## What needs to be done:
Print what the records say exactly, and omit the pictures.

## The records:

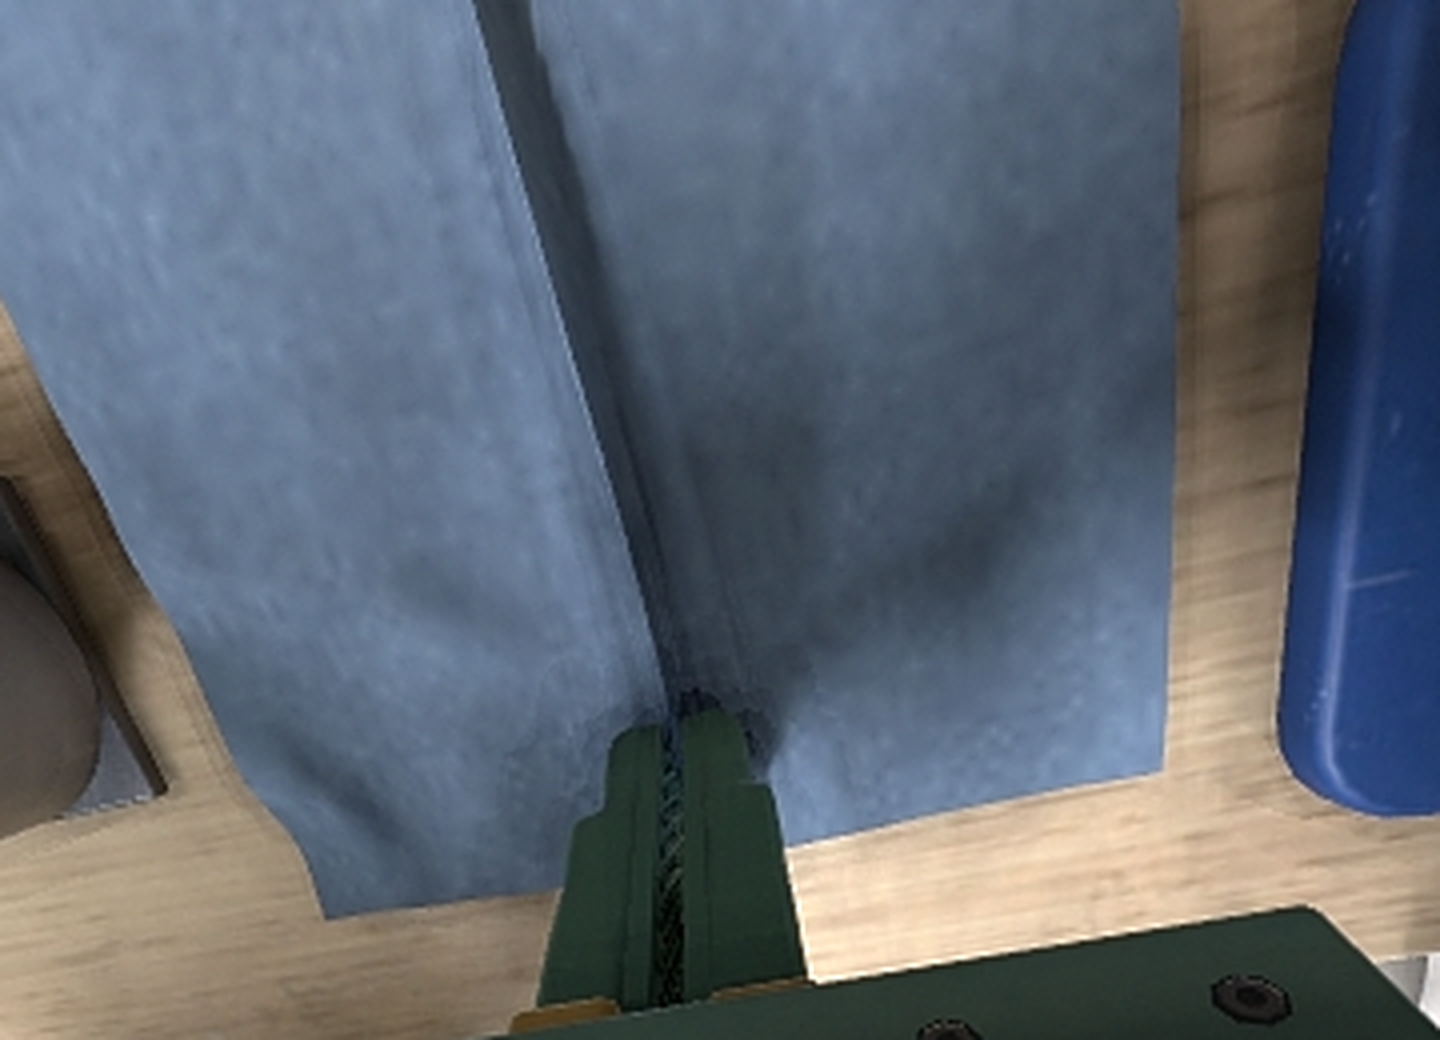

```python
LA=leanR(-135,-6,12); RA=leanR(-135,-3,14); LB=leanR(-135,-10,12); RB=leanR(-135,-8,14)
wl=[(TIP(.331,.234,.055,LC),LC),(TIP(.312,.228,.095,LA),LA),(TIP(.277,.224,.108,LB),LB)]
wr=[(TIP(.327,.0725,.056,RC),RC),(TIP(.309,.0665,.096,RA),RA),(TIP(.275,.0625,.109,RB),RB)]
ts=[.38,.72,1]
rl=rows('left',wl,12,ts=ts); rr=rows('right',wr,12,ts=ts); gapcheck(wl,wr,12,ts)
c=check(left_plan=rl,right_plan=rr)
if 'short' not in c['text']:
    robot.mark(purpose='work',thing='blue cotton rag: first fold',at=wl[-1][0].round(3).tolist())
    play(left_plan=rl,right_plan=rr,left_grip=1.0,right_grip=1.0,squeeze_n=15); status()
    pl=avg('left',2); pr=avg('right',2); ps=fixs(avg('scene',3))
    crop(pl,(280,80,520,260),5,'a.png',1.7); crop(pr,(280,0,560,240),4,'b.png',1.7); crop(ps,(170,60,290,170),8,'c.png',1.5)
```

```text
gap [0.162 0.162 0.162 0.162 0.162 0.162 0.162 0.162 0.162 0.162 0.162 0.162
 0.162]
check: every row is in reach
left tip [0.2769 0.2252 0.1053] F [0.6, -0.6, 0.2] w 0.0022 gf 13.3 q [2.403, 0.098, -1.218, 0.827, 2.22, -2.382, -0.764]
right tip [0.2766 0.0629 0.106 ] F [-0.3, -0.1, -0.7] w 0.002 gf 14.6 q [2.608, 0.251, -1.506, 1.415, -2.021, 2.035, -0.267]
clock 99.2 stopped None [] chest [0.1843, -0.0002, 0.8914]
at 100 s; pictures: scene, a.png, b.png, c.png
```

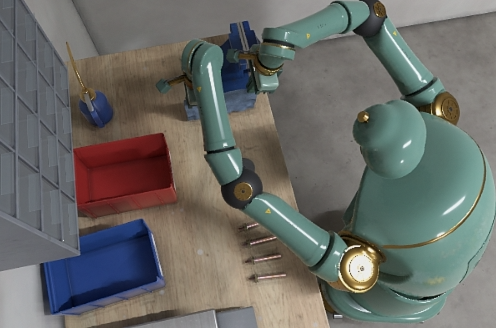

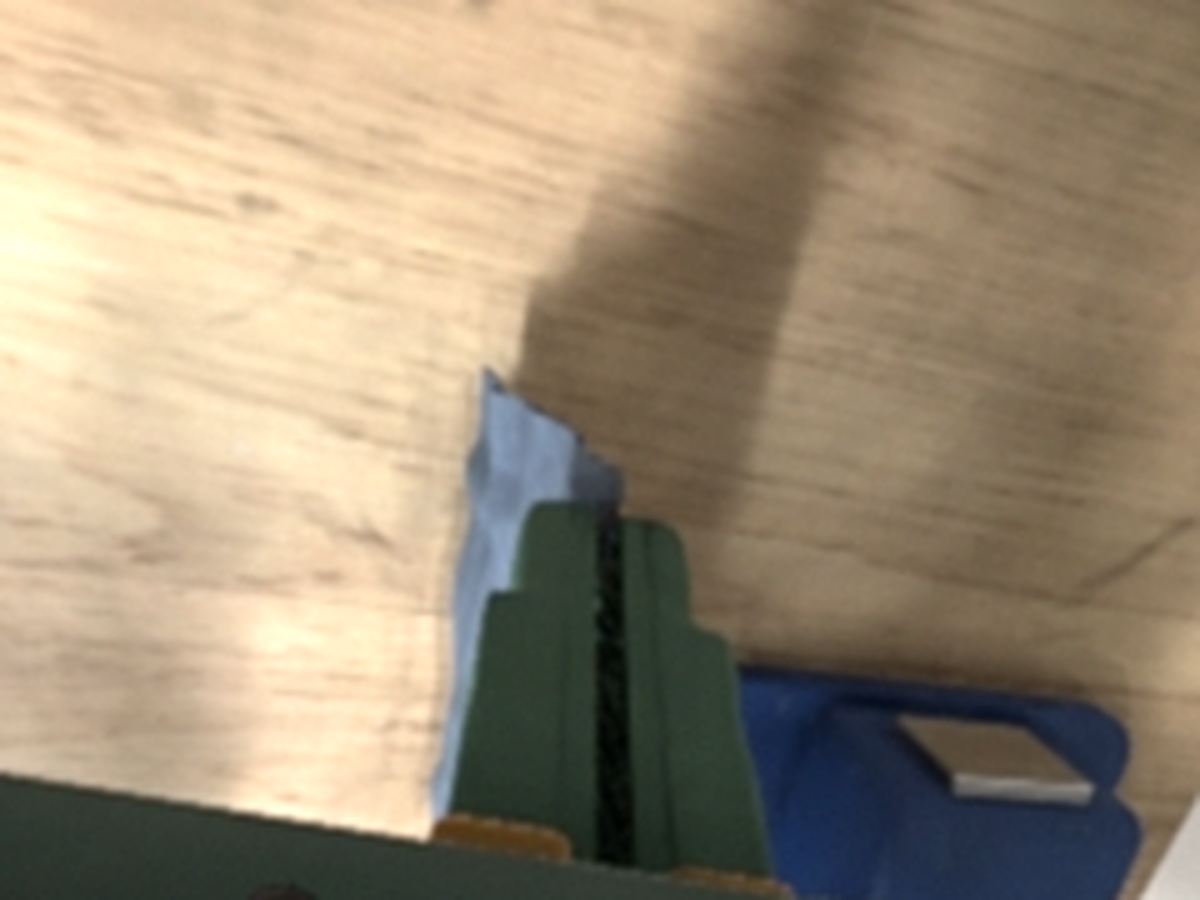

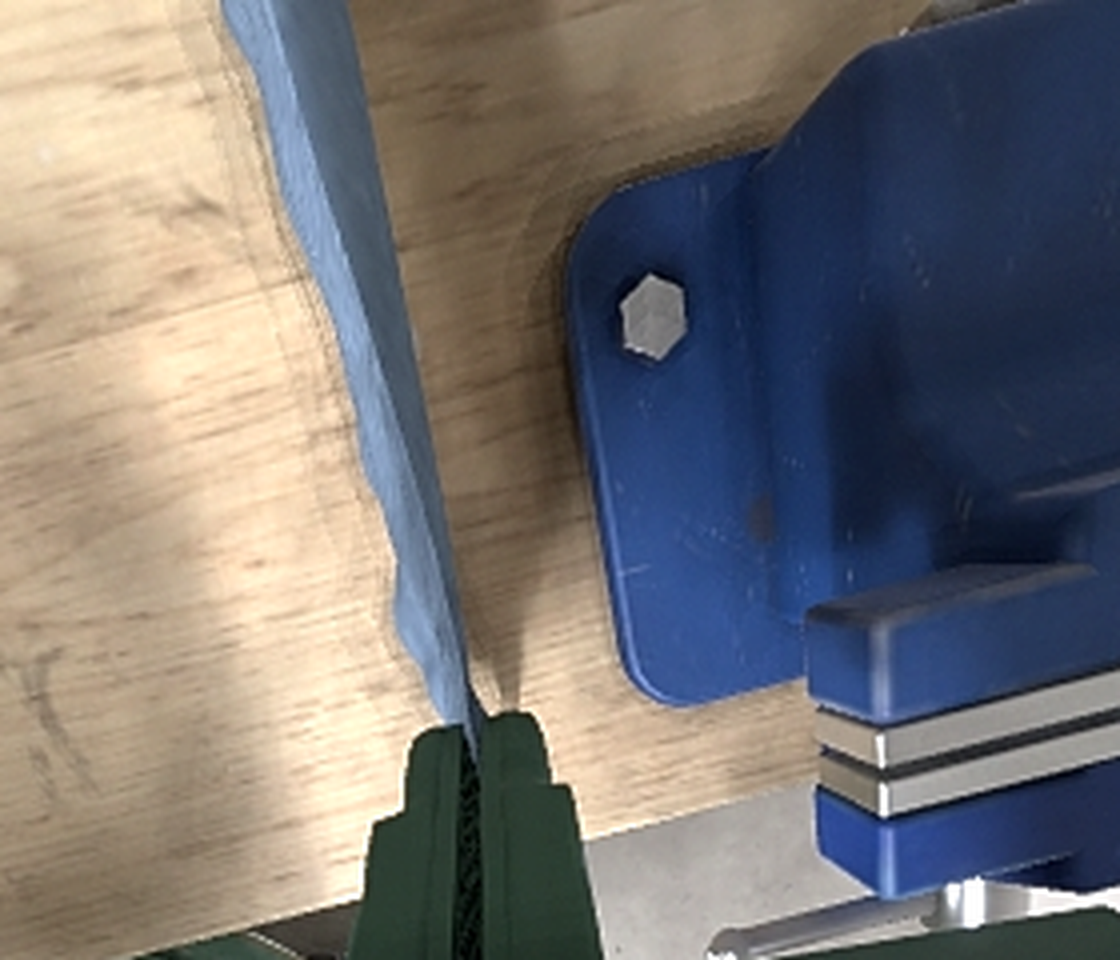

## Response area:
```python
LA=leanR(-135,-6,12); RA=leanR(-135,-3,14); LB=leanR(-135,-10,12); RB=leanR(-135,-8,14)
wl=[(TIP(.331,.234,.055,LC),LC),(TIP(.312,.228,.095,LA),LA),(TIP(.277,.224,.108,LB),LB)]
wr=[(TIP(.327,.0725,.056,RC),RC),(TIP(.309,.0665,.096,RA),RA),(TIP(.275,.0625,.109,RB),RB)]
ts=[.38,.72,1]
rl=rows('left',wl,12,ts=ts); rr=rows('right',wr,12,ts=ts); gapcheck(wl,wr,12,ts)
c=check(left_plan=rl,right_plan=rr)
if 'short' not in c['text']:
    robot.mark(purpose='work',thing='blue cotton rag: first fold',at=wl[-1][0].round(3).tolist())
    play(left_plan=rl,right_plan=rr,left_grip=1.0,right_grip=1.0,squeeze_n=15); status()
    pl=avg('left',2); pr=avg('right',2); ps=fixs(avg('scene',3))
    crop(pl,(280,80,520,260),5,'a.png',1.7); crop(pr,(280,0,560,240),4,'b.png',1.7); crop(ps,(170,60,290,170),8,'c.png',1.5)
```

```text
gap [0.162 0.162 0.162 0.162 0.162 0.162 0.162 0.162 0.162 0.162 0.162 0.162
 0.162]
check: every row is in reach
left tip [0.2769 0.2252 0.1053] F [0.6, -0.6, 0.2] w 0.0022 gf 13.3 q [2.403, 0.098, -1.218, 0.827, 2.22, -2.382, -0.764]
right tip [0.2766 0.0629 0.106 ] F [-0.3, -0.1, -0.7] w 0.002 gf 14.6 q [2.608, 0.251, -1.506, 1.415, -2.021, 2.035, -0.267]
clock 99.2 stopped None [] chest [0.1843, -0.0002, 0.8914]
at 100 s; pictures: scene, a.png, b.png, c.png
```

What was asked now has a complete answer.